The line one of the makers of the next Call of Duty uses about the series is that these games are movies we can play. This one will be a war thriller that hides a mystery.
A few weeks ago in New York, John Olin, community manager fort team creating November's Call of Duty Black Ops showed me the game's Victor Charlie level and did his best to be cagey about the game's campaign. With Gamescom started in Germany, we're now able to talk about what was seen.
There was some stuff that Olin showed, that you could see and believe because it was in front of you. And then there was the stuff about which he was coy.

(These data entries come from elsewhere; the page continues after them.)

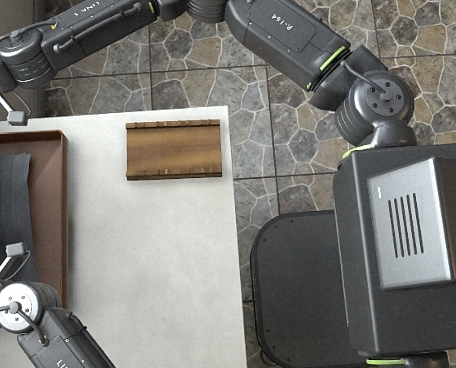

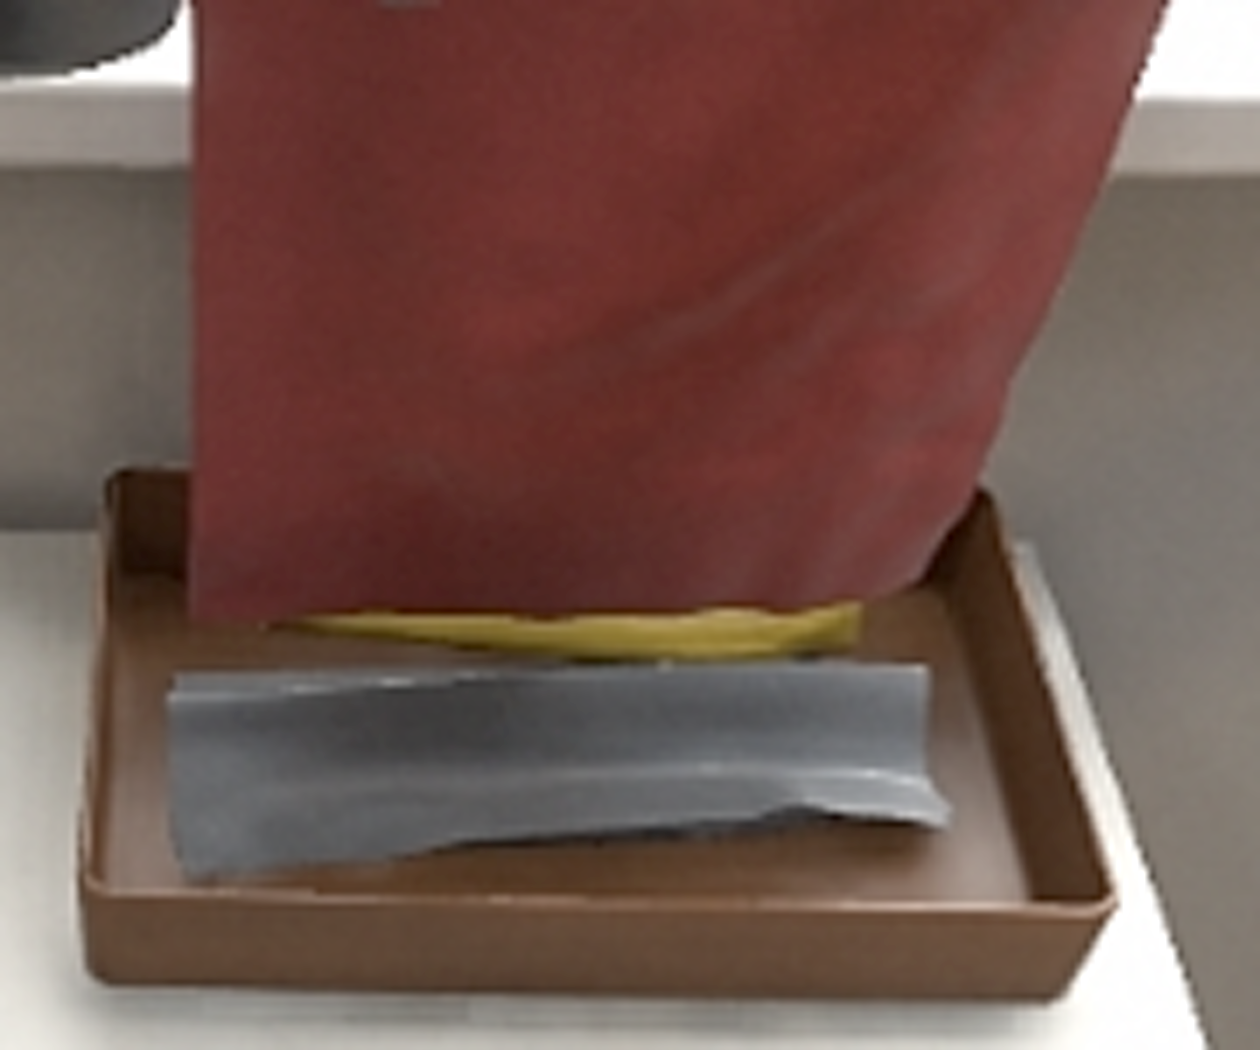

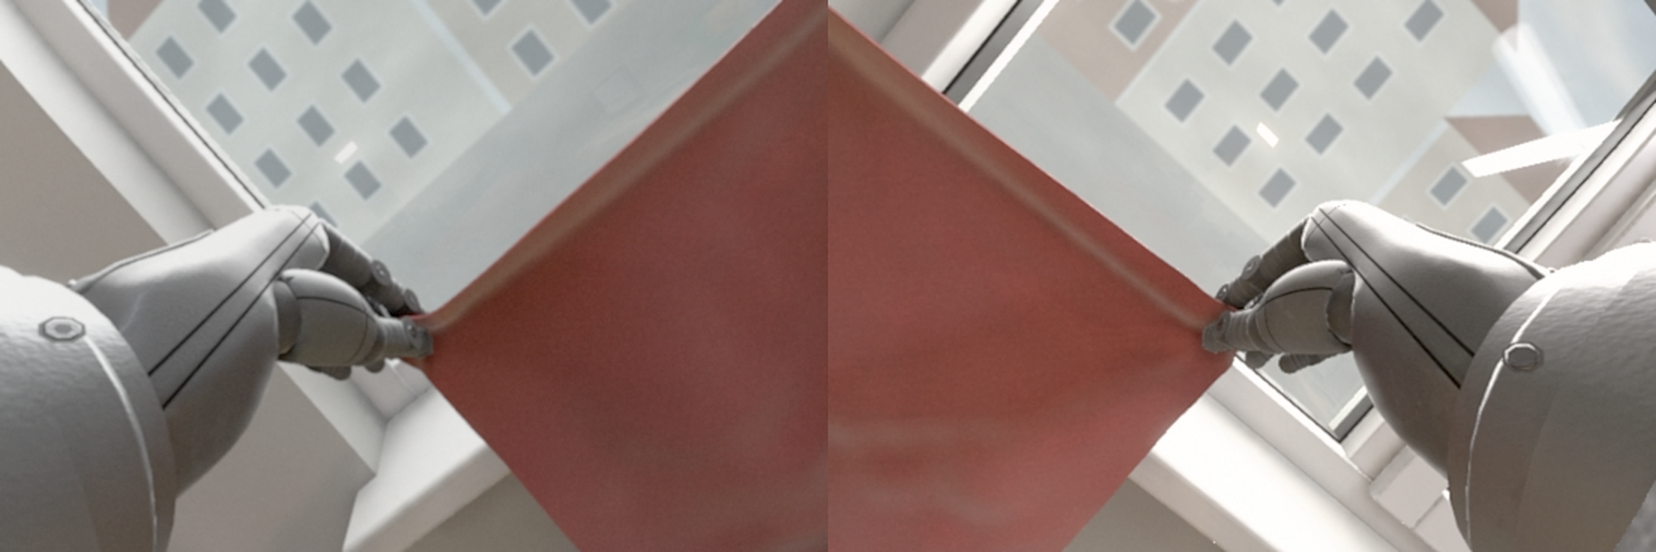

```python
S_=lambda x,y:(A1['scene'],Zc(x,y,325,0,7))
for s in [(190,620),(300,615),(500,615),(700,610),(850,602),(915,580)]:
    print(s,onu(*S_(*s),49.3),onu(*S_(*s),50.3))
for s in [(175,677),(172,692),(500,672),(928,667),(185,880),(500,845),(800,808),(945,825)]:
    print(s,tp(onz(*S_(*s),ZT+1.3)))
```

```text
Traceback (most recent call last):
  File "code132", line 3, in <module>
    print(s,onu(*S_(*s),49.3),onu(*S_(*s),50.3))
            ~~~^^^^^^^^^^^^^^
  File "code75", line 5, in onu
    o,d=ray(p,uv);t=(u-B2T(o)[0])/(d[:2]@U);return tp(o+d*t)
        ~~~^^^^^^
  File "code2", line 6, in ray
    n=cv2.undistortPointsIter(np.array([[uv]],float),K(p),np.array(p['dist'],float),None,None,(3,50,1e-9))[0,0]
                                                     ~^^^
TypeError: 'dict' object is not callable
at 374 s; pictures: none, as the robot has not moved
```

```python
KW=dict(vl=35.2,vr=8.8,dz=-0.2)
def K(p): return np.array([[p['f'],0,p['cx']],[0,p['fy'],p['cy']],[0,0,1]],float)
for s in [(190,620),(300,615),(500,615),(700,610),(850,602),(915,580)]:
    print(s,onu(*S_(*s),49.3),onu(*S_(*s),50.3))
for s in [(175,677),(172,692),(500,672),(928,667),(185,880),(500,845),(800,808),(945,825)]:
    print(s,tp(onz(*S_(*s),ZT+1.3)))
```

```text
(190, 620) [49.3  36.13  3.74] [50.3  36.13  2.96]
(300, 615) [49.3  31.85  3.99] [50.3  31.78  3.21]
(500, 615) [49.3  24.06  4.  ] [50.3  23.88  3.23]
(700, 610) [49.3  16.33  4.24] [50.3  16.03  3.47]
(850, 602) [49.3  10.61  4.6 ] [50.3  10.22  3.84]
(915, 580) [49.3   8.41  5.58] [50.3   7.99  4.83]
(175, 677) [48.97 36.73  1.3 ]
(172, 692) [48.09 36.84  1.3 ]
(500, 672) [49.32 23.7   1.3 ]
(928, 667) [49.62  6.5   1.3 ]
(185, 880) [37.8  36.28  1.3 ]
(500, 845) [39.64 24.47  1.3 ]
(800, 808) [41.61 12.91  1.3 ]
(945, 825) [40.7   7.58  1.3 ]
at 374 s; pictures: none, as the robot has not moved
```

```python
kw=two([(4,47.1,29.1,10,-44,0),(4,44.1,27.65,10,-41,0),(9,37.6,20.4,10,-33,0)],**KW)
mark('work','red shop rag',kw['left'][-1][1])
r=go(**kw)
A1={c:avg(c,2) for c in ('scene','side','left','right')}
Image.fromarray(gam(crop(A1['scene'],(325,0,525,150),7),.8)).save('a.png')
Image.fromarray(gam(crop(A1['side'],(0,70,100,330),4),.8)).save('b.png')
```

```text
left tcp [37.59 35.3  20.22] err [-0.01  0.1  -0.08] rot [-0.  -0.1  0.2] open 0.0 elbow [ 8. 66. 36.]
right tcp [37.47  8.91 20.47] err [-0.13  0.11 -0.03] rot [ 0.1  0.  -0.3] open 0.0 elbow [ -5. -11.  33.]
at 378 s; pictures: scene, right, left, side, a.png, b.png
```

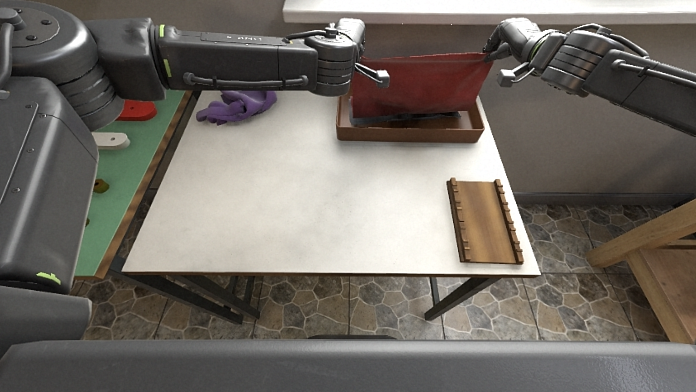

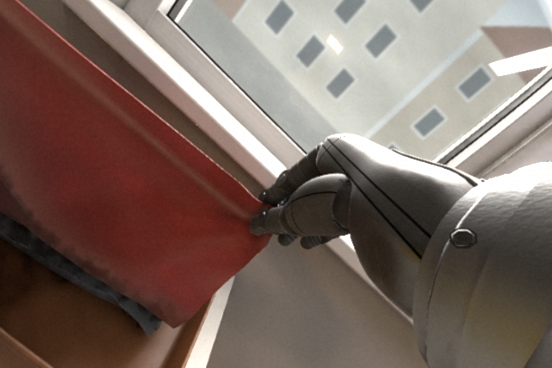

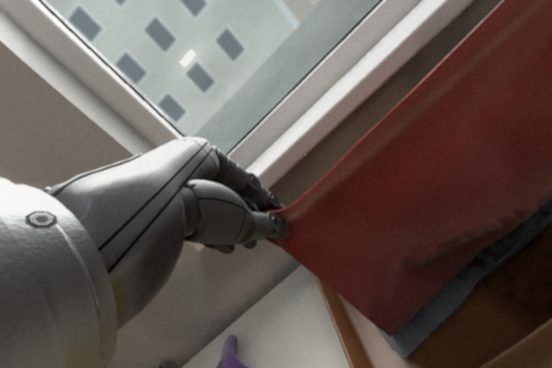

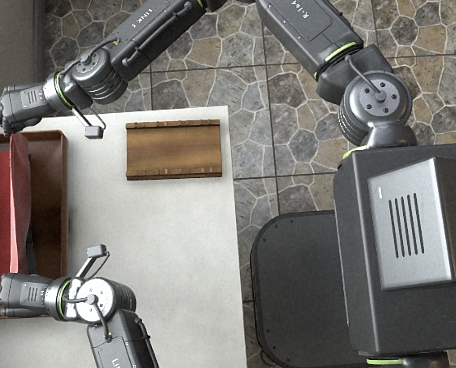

Confirmed Category: The Victor Charlie occurs after your helicopter is shot down in or near Vietnam in the late 1960s. In Black Ops you are playing as elite cold war soldier (or soliders; it's unclear if you play as different protagonists.) Gunfire zips into your chopper. You get out and are in a jungle gunfight.
Black Ops runs on the visually impressive tech that has powered recent Modern Warfare and Call of Duty games, so the jungle battle Olin showed looked terrific. Combat moved to some thatched-roof buildings, where many explosions were caused.
The game didn't include the signature yellow-star compass display that traditionally has pointed the player to their next goal in the series' campaigns. Olin said that system didn't suit Black Ops, which is, more than other CoDs, a game about being part of a team. Instead of the star text on the screen doles out simple mission orders such as "clear area" or "follow".
Olin transitioned into a tunnel sequence that had been shown briefly at E3 in June. His character crept through the darkened underground, making shadows flicker with a flashlight, sneaking up on some enemies for the kill.
Cagey Category: The tunnel sequence was similar to how Treyarch's previous Call of Duty, 2008's World at War was. That game's campaign began with your American character facing torture at the hands of Japanese fighters in World War II and, in rare memorable instances, tested the player's moral compass. In one late level in Germany, for example, the player had the choice whether to slaughter German soldiers who had surrendered or to leave them captured.
Olin would not confirm that Treyarch is doing more of that dark player-testing stuff. He promised that the single-player campaign will reward players who go through it, that pieces that may feel disconnected will click at its conclusion. He expects gamers to have an "oh wow" emotional feeling by the time they finish the game.
He said we shouldn't expect Treyarch to divulge much more and that it is is important to Treyarch that single-player gamers have a "gripping" experience. That's also part of the reason, he explained, that the new game's campaign is single-player only. (Co-op is a separate mode, supporting two players on the same system or four players online.) This is not the standard way a solo campaign in a Call of Duty is described, but it seems fitting in a game about Black Ops.